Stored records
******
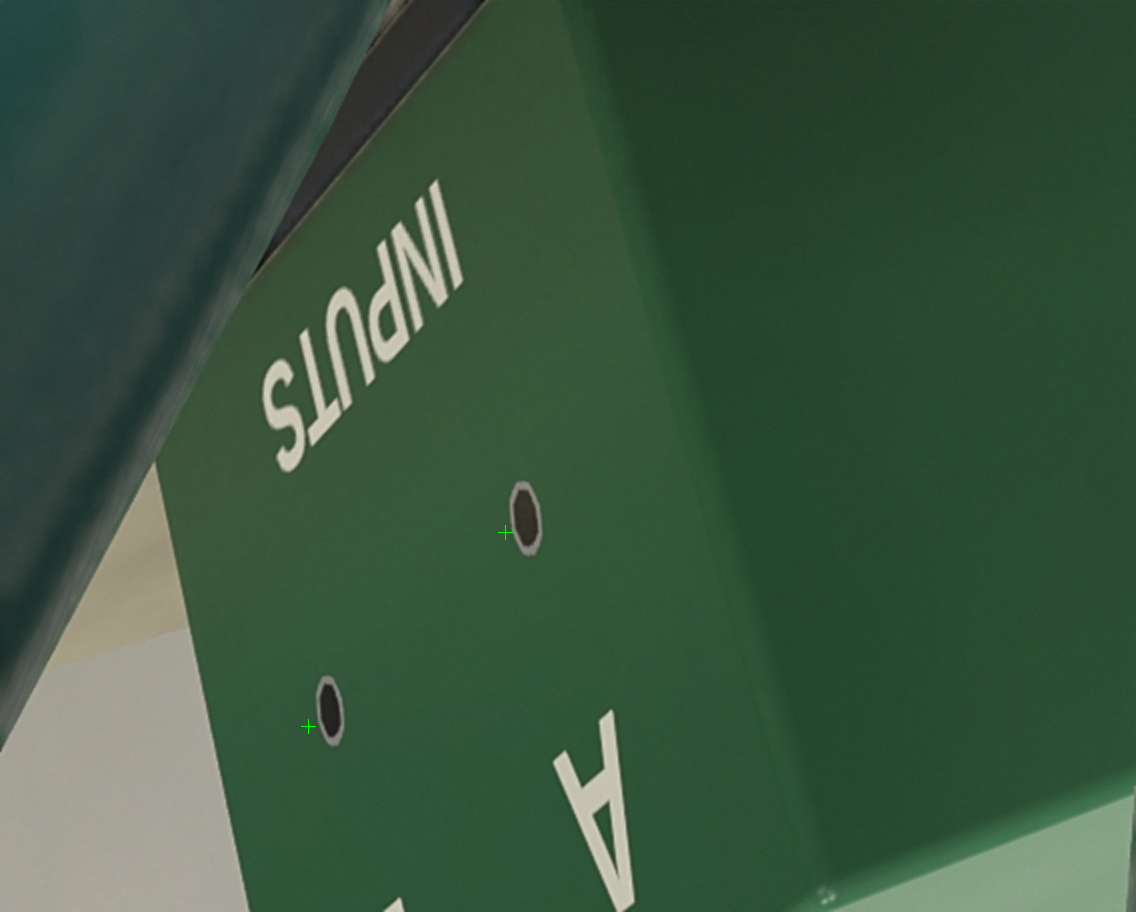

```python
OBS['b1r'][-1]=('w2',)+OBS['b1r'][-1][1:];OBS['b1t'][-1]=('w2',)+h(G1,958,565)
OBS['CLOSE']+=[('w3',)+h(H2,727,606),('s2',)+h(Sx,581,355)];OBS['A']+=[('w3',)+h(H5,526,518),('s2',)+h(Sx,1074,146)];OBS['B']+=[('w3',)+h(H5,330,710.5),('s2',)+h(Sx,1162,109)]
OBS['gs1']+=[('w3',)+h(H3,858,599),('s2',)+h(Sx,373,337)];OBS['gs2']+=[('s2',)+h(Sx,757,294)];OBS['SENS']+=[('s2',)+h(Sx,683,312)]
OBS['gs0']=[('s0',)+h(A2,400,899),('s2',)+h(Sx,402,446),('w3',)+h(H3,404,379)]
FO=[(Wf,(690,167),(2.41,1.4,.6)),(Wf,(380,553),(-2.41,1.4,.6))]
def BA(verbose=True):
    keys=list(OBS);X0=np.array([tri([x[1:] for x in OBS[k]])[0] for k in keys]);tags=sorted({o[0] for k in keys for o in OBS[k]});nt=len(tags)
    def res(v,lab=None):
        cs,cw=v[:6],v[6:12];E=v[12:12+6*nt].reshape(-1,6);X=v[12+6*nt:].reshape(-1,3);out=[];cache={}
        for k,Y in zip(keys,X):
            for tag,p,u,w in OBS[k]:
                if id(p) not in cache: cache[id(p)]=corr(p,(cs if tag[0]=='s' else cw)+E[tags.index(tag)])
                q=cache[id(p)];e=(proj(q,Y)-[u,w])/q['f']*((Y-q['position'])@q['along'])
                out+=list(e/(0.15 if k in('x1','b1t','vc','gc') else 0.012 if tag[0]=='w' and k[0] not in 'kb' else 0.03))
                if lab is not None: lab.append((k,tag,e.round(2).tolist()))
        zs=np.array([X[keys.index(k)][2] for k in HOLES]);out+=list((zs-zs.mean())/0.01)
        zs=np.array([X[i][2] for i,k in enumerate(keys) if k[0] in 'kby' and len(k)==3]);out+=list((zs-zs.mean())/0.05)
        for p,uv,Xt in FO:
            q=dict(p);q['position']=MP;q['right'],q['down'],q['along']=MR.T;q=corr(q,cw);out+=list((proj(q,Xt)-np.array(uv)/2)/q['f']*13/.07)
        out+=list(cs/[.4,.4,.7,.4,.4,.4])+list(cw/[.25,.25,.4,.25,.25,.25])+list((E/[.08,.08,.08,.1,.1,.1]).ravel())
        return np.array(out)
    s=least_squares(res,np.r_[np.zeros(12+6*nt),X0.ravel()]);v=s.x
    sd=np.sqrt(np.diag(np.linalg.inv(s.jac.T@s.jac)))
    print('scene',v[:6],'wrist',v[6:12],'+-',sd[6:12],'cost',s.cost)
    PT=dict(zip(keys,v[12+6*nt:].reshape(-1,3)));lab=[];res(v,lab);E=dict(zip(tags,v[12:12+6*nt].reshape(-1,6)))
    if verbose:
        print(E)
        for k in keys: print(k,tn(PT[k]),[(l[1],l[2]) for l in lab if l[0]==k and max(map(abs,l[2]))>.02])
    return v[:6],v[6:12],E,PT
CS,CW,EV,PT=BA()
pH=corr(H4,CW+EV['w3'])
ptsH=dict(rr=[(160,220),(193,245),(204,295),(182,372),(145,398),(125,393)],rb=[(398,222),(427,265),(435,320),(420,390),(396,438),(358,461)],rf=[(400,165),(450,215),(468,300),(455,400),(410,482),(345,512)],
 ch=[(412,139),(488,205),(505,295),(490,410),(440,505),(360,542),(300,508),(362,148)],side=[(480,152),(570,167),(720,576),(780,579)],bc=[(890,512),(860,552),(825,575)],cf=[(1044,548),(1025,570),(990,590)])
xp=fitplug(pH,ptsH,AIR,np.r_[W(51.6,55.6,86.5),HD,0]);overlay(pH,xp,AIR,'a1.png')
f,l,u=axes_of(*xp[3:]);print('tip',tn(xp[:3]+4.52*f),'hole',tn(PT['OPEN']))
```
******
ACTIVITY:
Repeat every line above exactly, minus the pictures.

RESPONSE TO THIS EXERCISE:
```python
OBS['b1r'][-1]=('w2',)+OBS['b1r'][-1][1:];OBS['b1t'][-1]=('w2',)+h(G1,958,565)
OBS['CLOSE']+=[('w3',)+h(H2,727,606),('s2',)+h(Sx,581,355)];OBS['A']+=[('w3',)+h(H5,526,518),('s2',)+h(Sx,1074,146)];OBS['B']+=[('w3',)+h(H5,330,710.5),('s2',)+h(Sx,1162,109)]
OBS['gs1']+=[('w3',)+h(H3,858,599),('s2',)+h(Sx,373,337)];OBS['gs2']+=[('s2',)+h(Sx,757,294)];OBS['SENS']+=[('s2',)+h(Sx,683,312)]
OBS['gs0']=[('s0',)+h(A2,400,899),('s2',)+h(Sx,402,446),('w3',)+h(H3,404,379)]
FO=[(Wf,(690,167),(2.41,1.4,.6)),(Wf,(380,553),(-2.41,1.4,.6))]
def BA(verbose=True):
    keys=list(OBS);X0=np.array([tri([x[1:] for x in OBS[k]])[0] for k in keys]);tags=sorted({o[0] for k in keys for o in OBS[k]});nt=len(tags)
    def res(v,lab=None):
        cs,cw=v[:6],v[6:12];E=v[12:12+6*nt].reshape(-1,6);X=v[12+6*nt:].reshape(-1,3);out=[];cache={}
        for k,Y in zip(keys,X):
            for tag,p,u,w in OBS[k]:
                if id(p) not in cache: cache[id(p)]=corr(p,(cs if tag[0]=='s' else cw)+E[tags.index(tag)])
                q=cache[id(p)];e=(proj(q,Y)-[u,w])/q['f']*((Y-q['position'])@q['along'])
                out+=list(e/(0.15 if k in('x1','b1t','vc','gc') else 0.012 if tag[0]=='w' and k[0] not in 'kb' else 0.03))
                if lab is not None: lab.append((k,tag,e.round(2).tolist()))
        zs=np.array([X[keys.index(k)][2] for k in HOLES]);out+=list((zs-zs.mean())/0.01)
        zs=np.array([X[i][2] for i,k in enumerate(keys) if k[0] in 'kby' and len(k)==3]);out+=list((zs-zs.mean())/0.05)
        for p,uv,Xt in FO:
            q=dict(p);q['position']=MP;q['right'],q['down'],q['along']=MR.T;q=corr(q,cw);out+=list((proj(q,Xt)-np.array(uv)/2)/q['f']*13/.07)
        out+=list(cs/[.4,.4,.7,.4,.4,.4])+list(cw/[.25,.25,.4,.25,.25,.25])+list((E/[.08,.08,.08,.1,.1,.1]).ravel())
        return np.array(out)
    s=least_squares(res,np.r_[np.zeros(12+6*nt),X0.ravel()]);v=s.x
    sd=np.sqrt(np.diag(np.linalg.inv(s.jac.T@s.jac)))
    print('scene',v[:6],'wrist',v[6:12],'+-',sd[6:12],'cost',s.cost)
    PT=dict(zip(keys,v[12+6*nt:].reshape(-1,3)));lab=[];res(v,lab);E=dict(zip(tags,v[12:12+6*nt].reshape(-1,6)))
    if verbose:
        print(E)
        for k in keys: print(k,tn(PT[k]),[(l[1],l[2]) for l in lab if l[0]==k and max(map(abs,l[2]))>.02])
    return v[:6],v[6:12],E,PT
CS,CW,EV,PT=BA()
pH=corr(H4,CW+EV['w3'])
ptsH=dict(rr=[(160,220),(193,245),(204,295),(182,372),(145,398),(125,393)],rb=[(398,222),(427,265),(435,320),(420,390),(396,438),(358,461)],rf=[(400,165),(450,215),(468,300),(455,400),(410,482),(345,512)],
 ch=[(412,139),(488,205),(505,295),(490,410),(440,505),(360,542),(300,508),(362,148)],side=[(480,152),(570,167),(720,576),(780,579)],bc=[(890,512),(860,552),(825,575)],cf=[(1044,548),(1025,570),(990,590)])
xp=fitplug(pH,ptsH,AIR,np.r_[W(51.6,55.6,86.5),HD,0]);overlay(pH,xp,AIR,'a1.png')
f,l,u=axes_of(*xp[3:]);print('tip',tn(xp[:3]+4.52*f),'hole',tn(PT['OPEN']))
```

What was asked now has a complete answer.